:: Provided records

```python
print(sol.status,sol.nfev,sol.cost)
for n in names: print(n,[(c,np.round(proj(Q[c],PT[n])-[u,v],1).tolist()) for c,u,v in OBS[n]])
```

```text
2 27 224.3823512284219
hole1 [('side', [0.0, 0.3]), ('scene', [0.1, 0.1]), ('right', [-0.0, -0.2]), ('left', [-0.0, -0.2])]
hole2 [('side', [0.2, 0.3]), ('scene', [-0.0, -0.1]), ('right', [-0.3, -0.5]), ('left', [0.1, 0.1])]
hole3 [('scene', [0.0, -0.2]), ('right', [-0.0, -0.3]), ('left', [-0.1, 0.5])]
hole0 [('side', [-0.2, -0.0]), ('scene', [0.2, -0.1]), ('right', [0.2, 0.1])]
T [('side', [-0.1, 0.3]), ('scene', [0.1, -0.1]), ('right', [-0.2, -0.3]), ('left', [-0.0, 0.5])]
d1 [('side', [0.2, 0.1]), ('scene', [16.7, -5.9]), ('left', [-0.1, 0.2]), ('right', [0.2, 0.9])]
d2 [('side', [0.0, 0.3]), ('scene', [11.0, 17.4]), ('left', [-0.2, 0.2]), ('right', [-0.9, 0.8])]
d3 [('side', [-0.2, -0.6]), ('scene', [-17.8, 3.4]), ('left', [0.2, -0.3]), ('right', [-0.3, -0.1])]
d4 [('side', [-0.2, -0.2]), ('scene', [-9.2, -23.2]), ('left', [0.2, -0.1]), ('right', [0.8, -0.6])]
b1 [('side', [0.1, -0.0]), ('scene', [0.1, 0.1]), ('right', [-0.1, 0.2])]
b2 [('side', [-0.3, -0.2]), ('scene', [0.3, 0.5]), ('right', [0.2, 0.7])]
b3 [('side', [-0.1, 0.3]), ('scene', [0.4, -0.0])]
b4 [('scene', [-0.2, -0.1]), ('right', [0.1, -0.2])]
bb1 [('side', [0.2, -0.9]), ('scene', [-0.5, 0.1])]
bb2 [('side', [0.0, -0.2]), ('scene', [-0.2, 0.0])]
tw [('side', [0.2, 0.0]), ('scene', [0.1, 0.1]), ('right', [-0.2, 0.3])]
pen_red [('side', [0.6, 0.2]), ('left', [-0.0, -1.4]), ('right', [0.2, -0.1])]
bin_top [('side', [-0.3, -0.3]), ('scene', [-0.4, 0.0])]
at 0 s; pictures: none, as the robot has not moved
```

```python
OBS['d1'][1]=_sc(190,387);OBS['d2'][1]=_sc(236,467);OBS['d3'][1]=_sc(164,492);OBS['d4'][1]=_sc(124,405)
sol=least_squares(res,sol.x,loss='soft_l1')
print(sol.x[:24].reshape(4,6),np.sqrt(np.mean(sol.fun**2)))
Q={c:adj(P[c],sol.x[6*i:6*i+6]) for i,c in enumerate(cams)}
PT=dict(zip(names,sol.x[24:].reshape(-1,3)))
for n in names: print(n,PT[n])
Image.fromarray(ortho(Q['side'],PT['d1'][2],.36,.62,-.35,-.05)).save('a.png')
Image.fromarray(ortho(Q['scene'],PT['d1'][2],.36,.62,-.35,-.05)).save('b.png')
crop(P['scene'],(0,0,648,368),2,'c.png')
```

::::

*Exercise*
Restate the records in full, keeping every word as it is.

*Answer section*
```python
print(sol.status,sol.nfev,sol.cost)
for n in names: print(n,[(c,np.round(proj(Q[c],PT[n])-[u,v],1).tolist()) for c,u,v in OBS[n]])
```

```text
2 27 224.3823512284219
hole1 [('side', [0.0, 0.3]), ('scene', [0.1, 0.1]), ('right', [-0.0, -0.2]), ('left', [-0.0, -0.2])]
hole2 [('side', [0.2, 0.3]), ('scene', [-0.0, -0.1]), ('right', [-0.3, -0.5]), ('left', [0.1, 0.1])]
hole3 [('scene', [0.0, -0.2]), ('right', [-0.0, -0.3]), ('left', [-0.1, 0.5])]
hole0 [('side', [-0.2, -0.0]), ('scene', [0.2, -0.1]), ('right', [0.2, 0.1])]
T [('side', [-0.1, 0.3]), ('scene', [0.1, -0.1]), ('right', [-0.2, -0.3]), ('left', [-0.0, 0.5])]
d1 [('side', [0.2, 0.1]), ('scene', [16.7, -5.9]), ('left', [-0.1, 0.2]), ('right', [0.2, 0.9])]
d2 [('side', [0.0, 0.3]), ('scene', [11.0, 17.4]), ('left', [-0.2, 0.2]), ('right', [-0.9, 0.8])]
d3 [('side', [-0.2, -0.6]), ('scene', [-17.8, 3.4]), ('left', [0.2, -0.3]), ('right', [-0.3, -0.1])]
d4 [('side', [-0.2, -0.2]), ('scene', [-9.2, -23.2]), ('left', [0.2, -0.1]), ('right', [0.8, -0.6])]
b1 [('side', [0.1, -0.0]), ('scene', [0.1, 0.1]), ('right', [-0.1, 0.2])]
b2 [('side', [-0.3, -0.2]), ('scene', [0.3, 0.5]), ('right', [0.2, 0.7])]
b3 [('side', [-0.1, 0.3]), ('scene', [0.4, -0.0])]
b4 [('scene', [-0.2, -0.1]), ('right', [0.1, -0.2])]
bb1 [('side', [0.2, -0.9]), ('scene', [-0.5, 0.1])]
bb2 [('side', [0.0, -0.2]), ('scene', [-0.2, 0.0])]
tw [('side', [0.2, 0.0]), ('scene', [0.1, 0.1]), ('right', [-0.2, 0.3])]
pen_red [('side', [0.6, 0.2]), ('left', [-0.0, -1.4]), ('right', [0.2, -0.1])]
bin_top [('side', [-0.3, -0.3]), ('scene', [-0.4, 0.0])]
at 0 s; pictures: none, as the robot has not moved
```

```python
OBS['d1'][1]=_sc(190,387);OBS['d2'][1]=_sc(236,467);OBS['d3'][1]=_sc(164,492);OBS['d4'][1]=_sc(124,405)
sol=least_squares(res,sol.x,loss='soft_l1')
print(sol.x[:24].reshape(4,6),np.sqrt(np.mean(sol.fun**2)))
Q={c:adj(P[c],sol.x[6*i:6*i+6]) for i,c in enumerate(cams)}
PT=dict(zip(names,sol.x[24:].reshape(-1,3)))
for n in names: print(n,PT[n])
Image.fromarray(ortho(Q['side'],PT['d1'][2],.36,.62,-.35,-.05)).save('a.png')
Image.fromarray(ortho(Q['scene'],PT['d1'][2],.36,.62,-.35,-.05)).save('b.png')
crop(P['scene'],(0,0,648,368),2,'c.png')
```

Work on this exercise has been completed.